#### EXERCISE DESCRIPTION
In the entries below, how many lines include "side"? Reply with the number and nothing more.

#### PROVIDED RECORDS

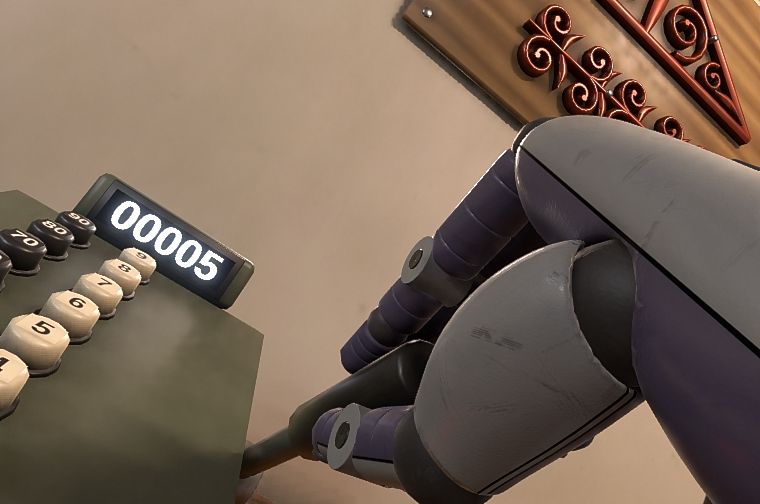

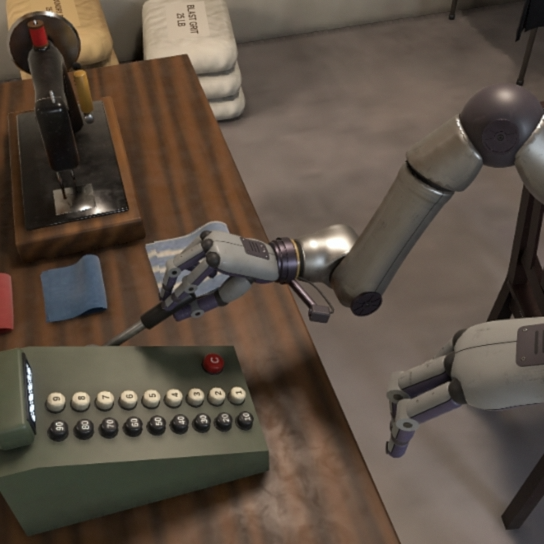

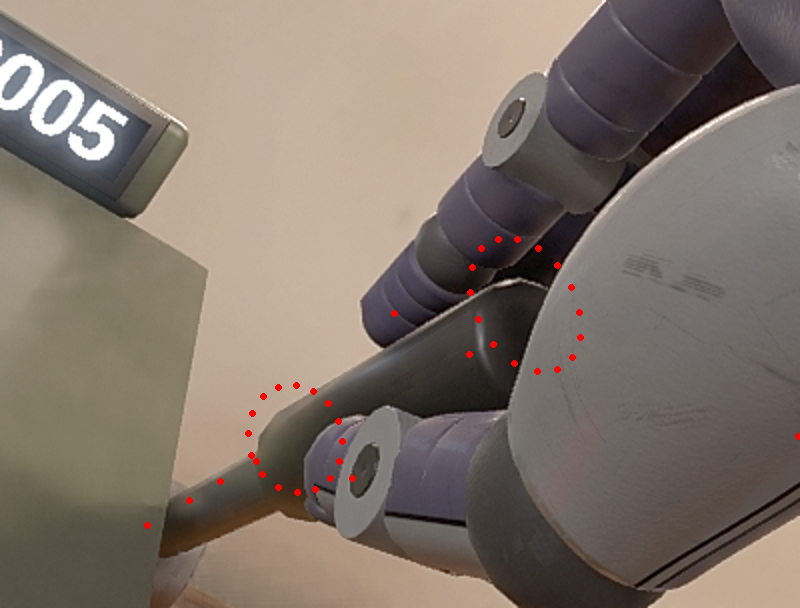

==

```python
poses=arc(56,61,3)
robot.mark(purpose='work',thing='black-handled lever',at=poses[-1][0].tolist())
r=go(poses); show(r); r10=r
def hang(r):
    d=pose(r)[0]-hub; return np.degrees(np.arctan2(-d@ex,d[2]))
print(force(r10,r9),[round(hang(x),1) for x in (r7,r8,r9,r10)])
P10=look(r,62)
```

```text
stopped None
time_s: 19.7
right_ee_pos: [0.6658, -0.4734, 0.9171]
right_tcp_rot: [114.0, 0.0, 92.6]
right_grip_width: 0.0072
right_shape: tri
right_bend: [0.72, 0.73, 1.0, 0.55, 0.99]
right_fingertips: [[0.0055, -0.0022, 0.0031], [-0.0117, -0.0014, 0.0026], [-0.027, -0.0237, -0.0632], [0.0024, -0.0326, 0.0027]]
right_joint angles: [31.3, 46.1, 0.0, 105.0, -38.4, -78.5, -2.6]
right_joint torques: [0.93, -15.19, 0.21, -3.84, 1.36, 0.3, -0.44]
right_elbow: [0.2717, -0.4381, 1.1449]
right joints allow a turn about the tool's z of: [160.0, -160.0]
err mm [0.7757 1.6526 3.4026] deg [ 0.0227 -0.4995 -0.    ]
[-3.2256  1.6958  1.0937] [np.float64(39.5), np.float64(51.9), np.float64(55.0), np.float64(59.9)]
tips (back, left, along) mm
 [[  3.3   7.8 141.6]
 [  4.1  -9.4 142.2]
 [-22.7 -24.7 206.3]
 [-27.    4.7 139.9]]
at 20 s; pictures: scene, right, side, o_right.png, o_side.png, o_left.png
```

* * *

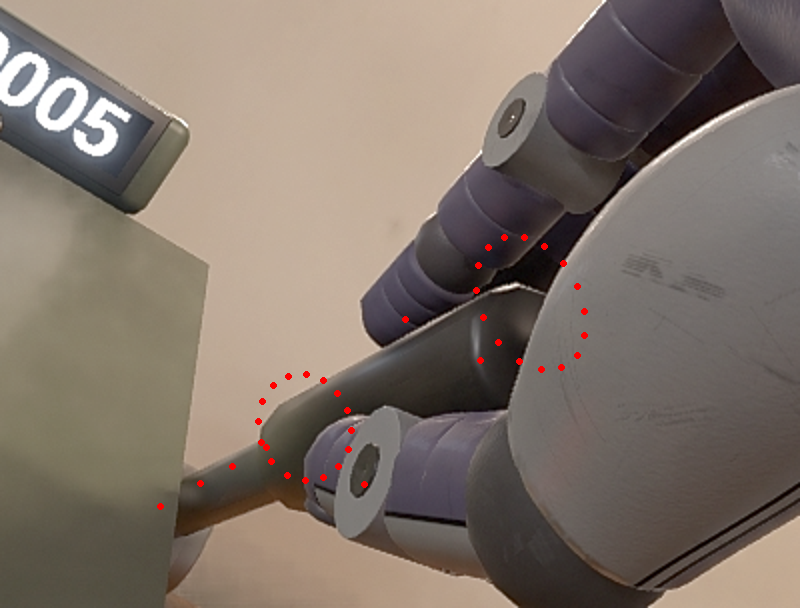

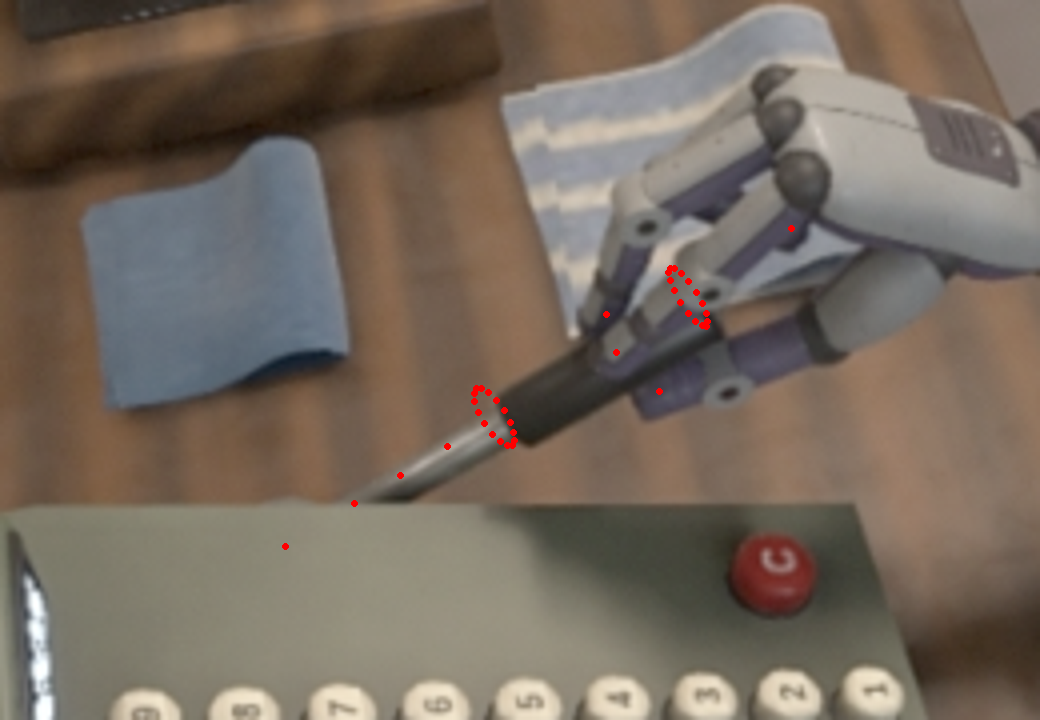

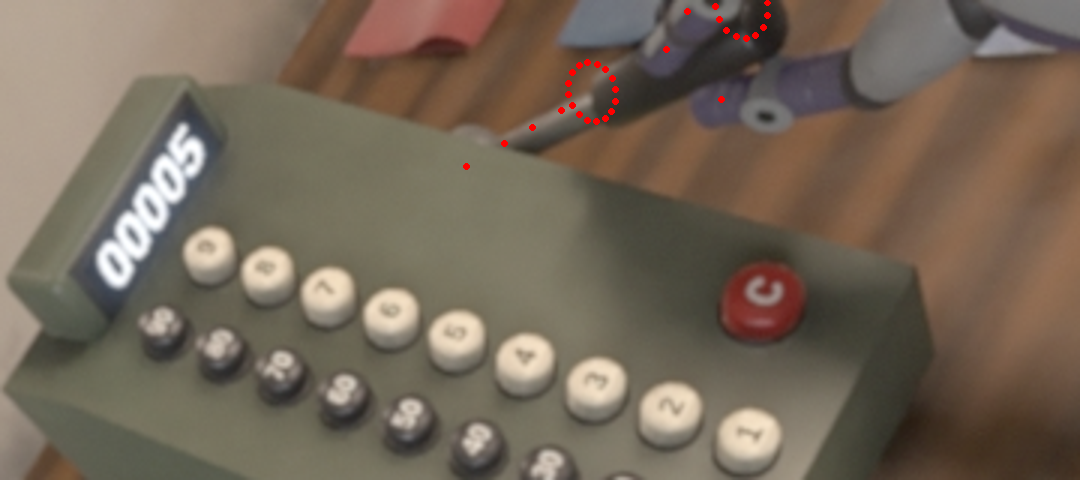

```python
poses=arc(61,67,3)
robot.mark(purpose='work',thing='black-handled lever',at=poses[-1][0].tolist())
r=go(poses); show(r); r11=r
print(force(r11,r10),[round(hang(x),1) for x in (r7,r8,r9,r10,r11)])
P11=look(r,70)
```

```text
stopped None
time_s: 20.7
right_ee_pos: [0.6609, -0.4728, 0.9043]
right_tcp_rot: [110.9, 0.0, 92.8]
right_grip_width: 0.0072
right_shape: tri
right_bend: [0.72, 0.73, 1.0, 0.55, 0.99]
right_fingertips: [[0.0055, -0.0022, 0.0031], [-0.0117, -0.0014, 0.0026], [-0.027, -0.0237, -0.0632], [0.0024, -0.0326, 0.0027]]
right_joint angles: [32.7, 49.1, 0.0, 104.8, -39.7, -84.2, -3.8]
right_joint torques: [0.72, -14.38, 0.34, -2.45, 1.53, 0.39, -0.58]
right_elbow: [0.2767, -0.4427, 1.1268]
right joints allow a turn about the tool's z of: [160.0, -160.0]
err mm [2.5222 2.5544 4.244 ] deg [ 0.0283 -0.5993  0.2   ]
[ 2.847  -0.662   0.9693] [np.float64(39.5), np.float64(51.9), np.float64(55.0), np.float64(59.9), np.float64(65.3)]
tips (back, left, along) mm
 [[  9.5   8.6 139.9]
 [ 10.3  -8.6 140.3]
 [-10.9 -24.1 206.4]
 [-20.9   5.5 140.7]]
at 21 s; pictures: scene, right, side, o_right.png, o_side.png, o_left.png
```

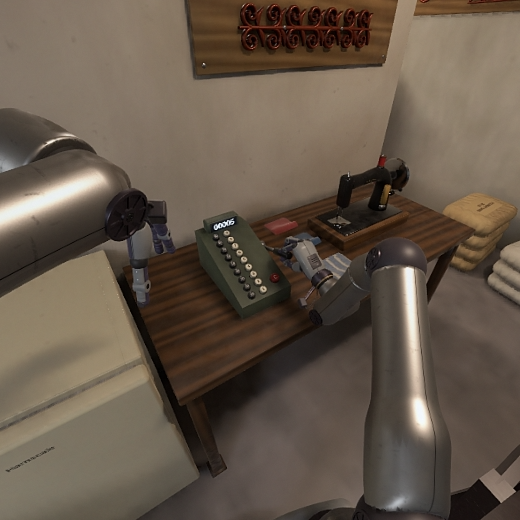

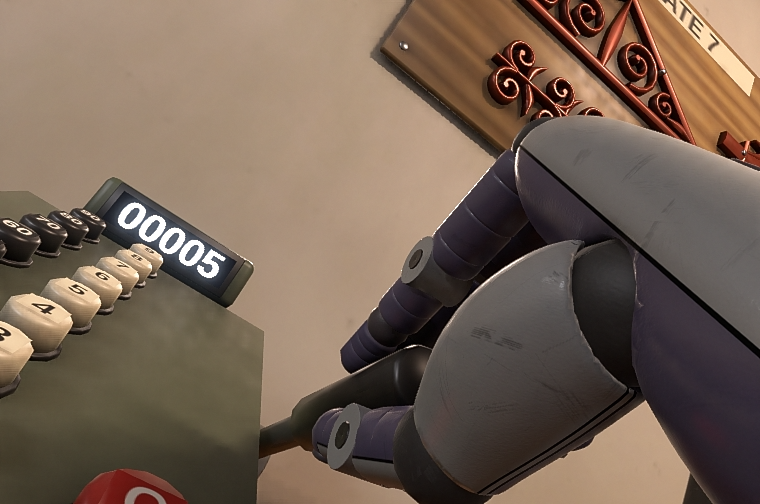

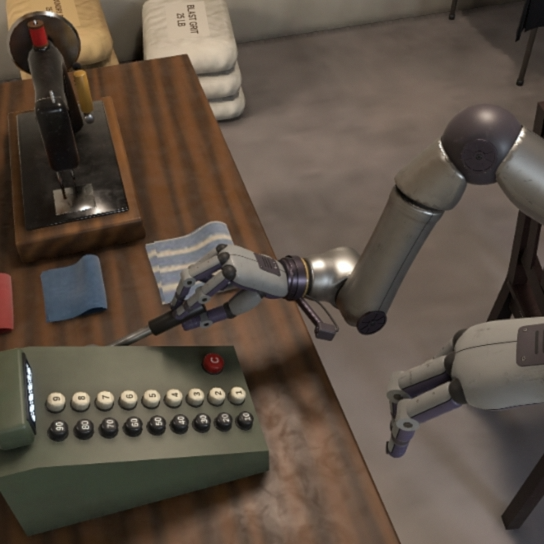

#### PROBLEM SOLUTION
2